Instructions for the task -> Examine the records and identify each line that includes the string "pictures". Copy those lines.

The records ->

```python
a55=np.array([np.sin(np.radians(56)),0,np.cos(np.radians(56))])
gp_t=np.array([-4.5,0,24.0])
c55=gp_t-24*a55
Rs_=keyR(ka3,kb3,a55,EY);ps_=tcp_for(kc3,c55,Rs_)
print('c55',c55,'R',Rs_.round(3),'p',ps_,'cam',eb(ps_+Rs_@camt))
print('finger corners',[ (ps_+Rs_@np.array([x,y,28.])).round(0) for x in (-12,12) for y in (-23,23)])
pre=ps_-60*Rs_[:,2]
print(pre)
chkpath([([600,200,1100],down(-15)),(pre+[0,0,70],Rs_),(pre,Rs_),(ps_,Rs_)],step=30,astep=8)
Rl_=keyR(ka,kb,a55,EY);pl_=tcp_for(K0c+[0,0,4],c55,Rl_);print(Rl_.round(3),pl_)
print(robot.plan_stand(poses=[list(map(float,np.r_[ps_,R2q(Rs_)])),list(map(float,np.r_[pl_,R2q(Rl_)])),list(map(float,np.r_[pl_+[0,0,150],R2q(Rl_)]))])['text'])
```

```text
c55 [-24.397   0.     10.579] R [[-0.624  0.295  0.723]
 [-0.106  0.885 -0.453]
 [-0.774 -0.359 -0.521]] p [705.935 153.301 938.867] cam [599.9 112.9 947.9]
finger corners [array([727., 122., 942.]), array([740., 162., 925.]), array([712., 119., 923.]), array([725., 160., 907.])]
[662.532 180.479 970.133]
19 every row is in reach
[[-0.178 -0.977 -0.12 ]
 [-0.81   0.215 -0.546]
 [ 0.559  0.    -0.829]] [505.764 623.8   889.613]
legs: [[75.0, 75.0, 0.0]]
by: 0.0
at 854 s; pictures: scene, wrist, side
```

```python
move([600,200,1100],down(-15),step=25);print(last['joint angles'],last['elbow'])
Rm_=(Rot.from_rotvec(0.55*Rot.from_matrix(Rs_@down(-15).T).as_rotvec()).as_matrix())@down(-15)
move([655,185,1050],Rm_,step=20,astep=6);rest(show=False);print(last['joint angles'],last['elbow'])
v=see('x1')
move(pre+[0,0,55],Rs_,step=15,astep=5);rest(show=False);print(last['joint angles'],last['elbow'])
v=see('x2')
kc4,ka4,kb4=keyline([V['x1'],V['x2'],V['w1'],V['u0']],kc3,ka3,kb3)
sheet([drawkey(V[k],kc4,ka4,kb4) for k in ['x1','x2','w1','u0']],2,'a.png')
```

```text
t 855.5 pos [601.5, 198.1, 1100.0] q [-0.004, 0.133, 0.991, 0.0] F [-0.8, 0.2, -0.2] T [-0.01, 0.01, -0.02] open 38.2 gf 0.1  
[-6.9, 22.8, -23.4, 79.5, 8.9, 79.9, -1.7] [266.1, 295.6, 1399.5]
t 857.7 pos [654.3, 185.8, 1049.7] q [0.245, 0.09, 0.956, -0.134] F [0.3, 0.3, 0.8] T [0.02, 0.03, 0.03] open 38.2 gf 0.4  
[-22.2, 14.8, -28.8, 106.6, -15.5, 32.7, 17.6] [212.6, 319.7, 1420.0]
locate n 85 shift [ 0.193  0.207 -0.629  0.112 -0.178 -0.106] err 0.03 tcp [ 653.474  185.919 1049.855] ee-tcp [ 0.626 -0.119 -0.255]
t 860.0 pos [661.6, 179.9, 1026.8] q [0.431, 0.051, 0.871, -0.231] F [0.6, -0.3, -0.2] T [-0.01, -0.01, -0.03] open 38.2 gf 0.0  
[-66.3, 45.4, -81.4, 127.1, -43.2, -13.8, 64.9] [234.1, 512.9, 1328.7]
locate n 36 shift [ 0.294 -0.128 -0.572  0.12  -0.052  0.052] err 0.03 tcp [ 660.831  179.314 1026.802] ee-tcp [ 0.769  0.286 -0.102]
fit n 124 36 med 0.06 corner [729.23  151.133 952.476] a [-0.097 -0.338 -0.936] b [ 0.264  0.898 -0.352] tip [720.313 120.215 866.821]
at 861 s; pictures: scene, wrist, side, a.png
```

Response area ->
at 854 s; pictures: scene, wrist, side
at 861 s; pictures: scene, wrist, side, a.png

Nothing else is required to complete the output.